O edital tem data de 16 de abril, dia da demissão de Mandetta. É assinado pelo subsecretário de Assuntos Federativos do Ministério da Saúde, Alexandre Pozza Urnau Silva. Este havia sido nomeado para o cargo em janeiro de 2019, mês em que Mandetta assumira o comando da pasta. 

A licitação foi preparada em 2019 pela Secretaria de Saúde Indígena (Sesai) do Ministério. O “termo de referência” dela circulou em dezembro entre interessados no negócio. Eis o fato esquisito. 

Esse “termo” detalha aquilo que um órgão público quer adquirir e em quais condições. O normal é ficar disponível aos fornecedores depois da publicação do edital, que é mais genérico, um simples aviso de compra pública a caminho. Deveria ser conhecido só agora, portanto. Ter vazado antes é sinal de favorecimento a todos os que tiveram chance de pegar a papelada.

CartaCapital obteve uma cópia do “termo” vazado e noticiou em janeiro sua existência. Procurado na época, o Ministério da Saúde não respondeu a pedidos de esclarecimento.

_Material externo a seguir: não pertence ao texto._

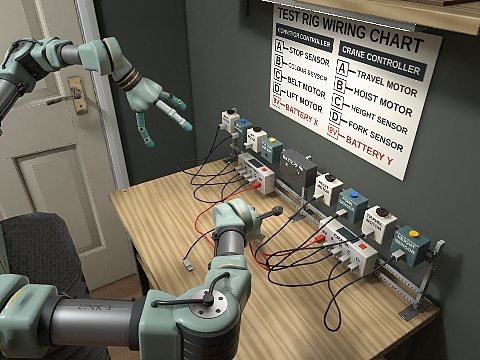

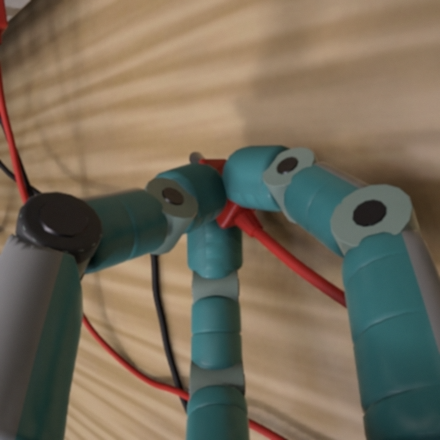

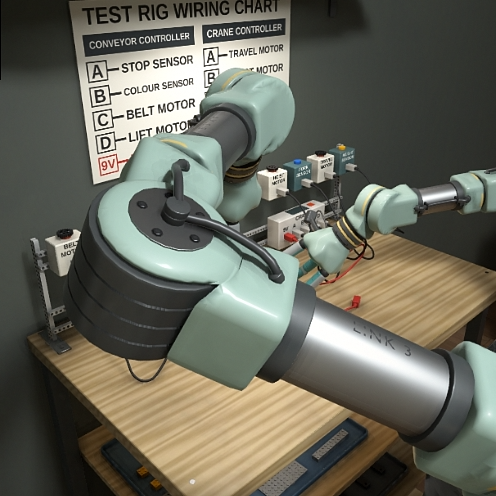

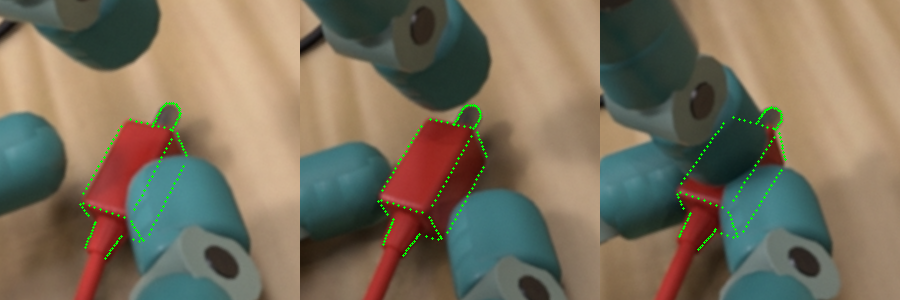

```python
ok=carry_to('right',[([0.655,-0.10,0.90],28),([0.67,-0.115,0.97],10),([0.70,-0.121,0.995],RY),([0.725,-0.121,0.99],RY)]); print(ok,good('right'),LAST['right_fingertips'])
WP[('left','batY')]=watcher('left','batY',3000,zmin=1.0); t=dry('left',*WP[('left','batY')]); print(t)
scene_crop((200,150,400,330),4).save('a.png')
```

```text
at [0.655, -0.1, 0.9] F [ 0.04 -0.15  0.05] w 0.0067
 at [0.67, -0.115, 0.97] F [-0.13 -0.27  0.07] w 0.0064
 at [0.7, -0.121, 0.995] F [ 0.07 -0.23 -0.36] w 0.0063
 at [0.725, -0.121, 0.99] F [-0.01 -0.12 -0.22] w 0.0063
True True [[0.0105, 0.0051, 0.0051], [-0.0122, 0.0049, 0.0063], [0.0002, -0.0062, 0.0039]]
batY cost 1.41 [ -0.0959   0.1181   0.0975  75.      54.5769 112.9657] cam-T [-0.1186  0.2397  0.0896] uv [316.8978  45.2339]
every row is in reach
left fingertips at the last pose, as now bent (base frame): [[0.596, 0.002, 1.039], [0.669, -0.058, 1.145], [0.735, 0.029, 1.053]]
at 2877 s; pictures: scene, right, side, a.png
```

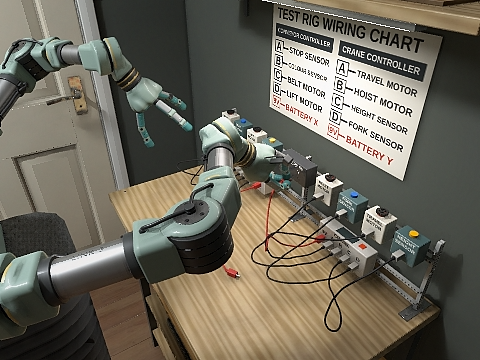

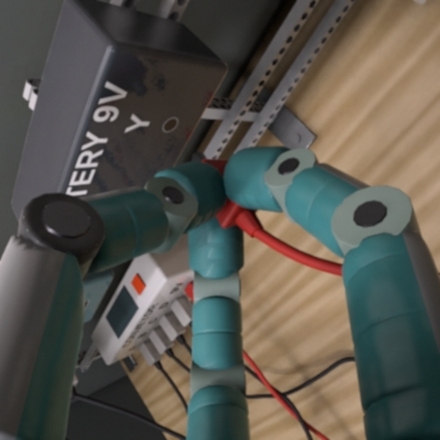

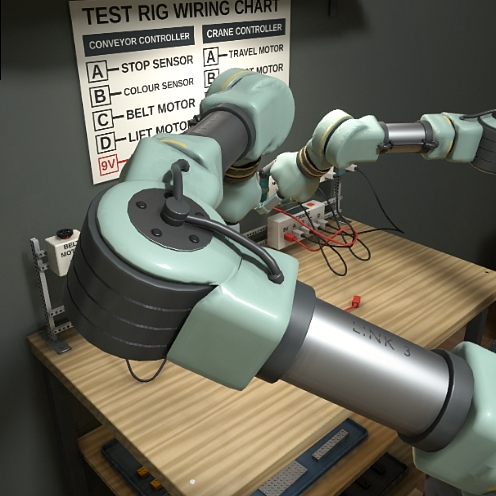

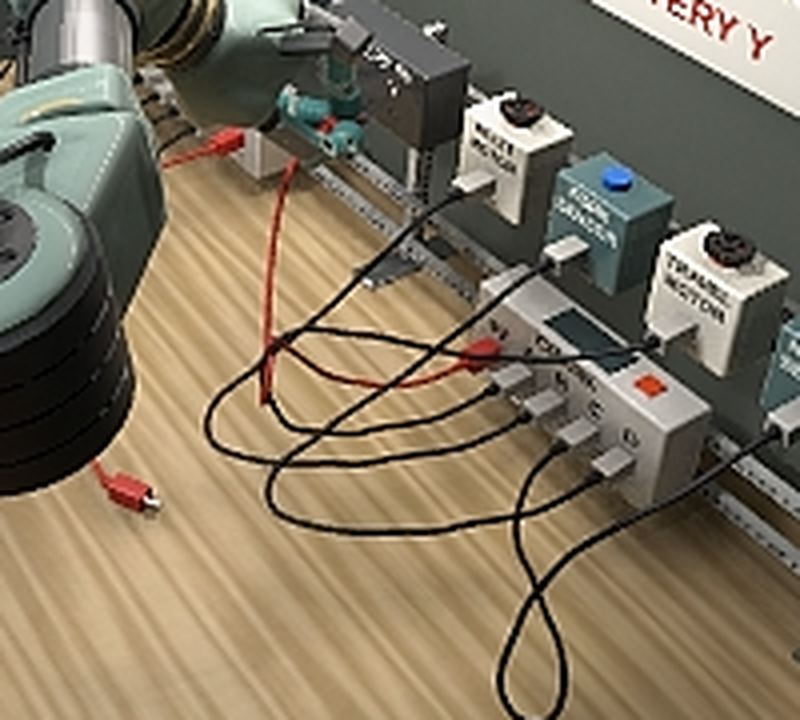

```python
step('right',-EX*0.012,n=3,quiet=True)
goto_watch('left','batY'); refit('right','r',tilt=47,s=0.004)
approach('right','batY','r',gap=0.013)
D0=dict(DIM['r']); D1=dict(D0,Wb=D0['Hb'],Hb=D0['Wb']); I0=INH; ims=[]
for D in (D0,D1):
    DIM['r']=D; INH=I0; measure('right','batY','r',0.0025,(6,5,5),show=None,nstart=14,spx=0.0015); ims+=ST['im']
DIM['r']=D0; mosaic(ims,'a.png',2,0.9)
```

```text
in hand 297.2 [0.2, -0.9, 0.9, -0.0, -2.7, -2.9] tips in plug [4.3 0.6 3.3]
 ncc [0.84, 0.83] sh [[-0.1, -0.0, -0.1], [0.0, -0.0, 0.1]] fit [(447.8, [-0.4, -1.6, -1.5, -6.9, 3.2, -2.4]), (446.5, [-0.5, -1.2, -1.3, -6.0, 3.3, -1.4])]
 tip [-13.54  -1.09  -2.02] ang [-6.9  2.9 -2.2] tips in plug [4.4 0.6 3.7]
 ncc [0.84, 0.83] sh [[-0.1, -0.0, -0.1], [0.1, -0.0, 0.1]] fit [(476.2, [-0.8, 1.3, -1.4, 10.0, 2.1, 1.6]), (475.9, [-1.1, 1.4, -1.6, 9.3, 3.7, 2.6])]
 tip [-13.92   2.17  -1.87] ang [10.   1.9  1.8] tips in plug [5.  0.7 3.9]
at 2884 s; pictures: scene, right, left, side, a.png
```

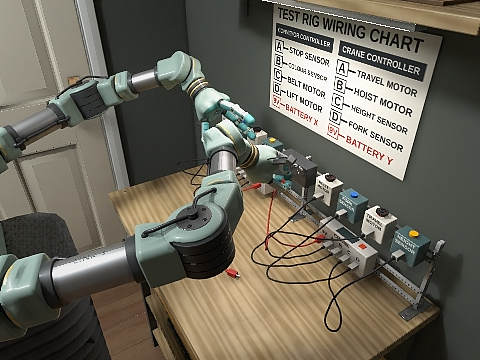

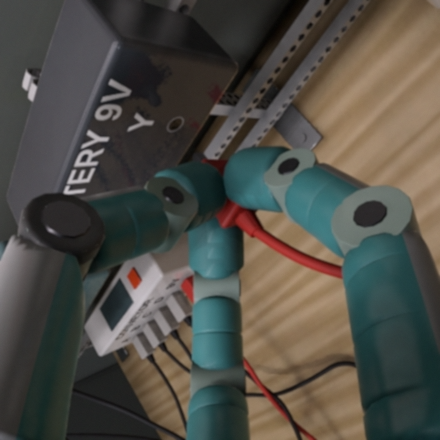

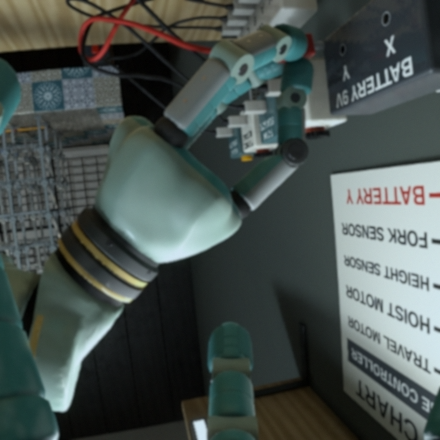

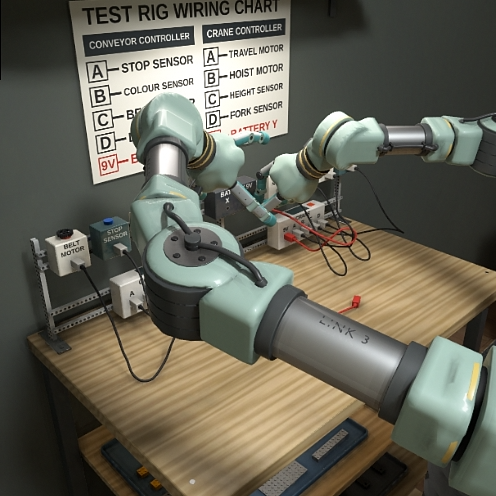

Segundo a reportagem apurou agora, a notícia do vazamento fez com que o caso fosse parar na Corregedoria da pasta.

Uma pessoa que acompanha essa licitação com lupa tem uma explicação para o edital ter sido publicado no apagar das luzes da gestão Mandetta: garantir àqueles que haviam recebido o “termo de referência” antes que a licitação sairia mesmo, e nos termos pré-conhecidos. E qual seria a razão para esse esforço de assegurar que o contrato milionário vingaria, mesmo em meio a uma pandemia que deveria concentrar energia e recursos do Ministério? Dá para imaginar. Detalhe: há contratos vigentes de serviço de transporte aéreo para os distritos indígenas.

O secretário de Saúde Indígena que tomou as providências finais do edital também foi nomeado por Mandetta, a exemplo de Urnau Silva, o subsecretário que assina o documento. É Robson Santos da Silva, um militar amigo do deputado. 

Silva foi chefe de gabinete de Mandetta no Ministério, antes de assumir, em fevereiro, a Secretaria. Ao despedir-se da pasta, Mandetta contou à equipe uma história sobre ele. Médico de formação, o deputado apresentou-se ao Exército no início dos anos 1990, após ter feito residência. Era então aspirante a oficial. Seu instrutor nessa passagem pelos quartéis foi Silva.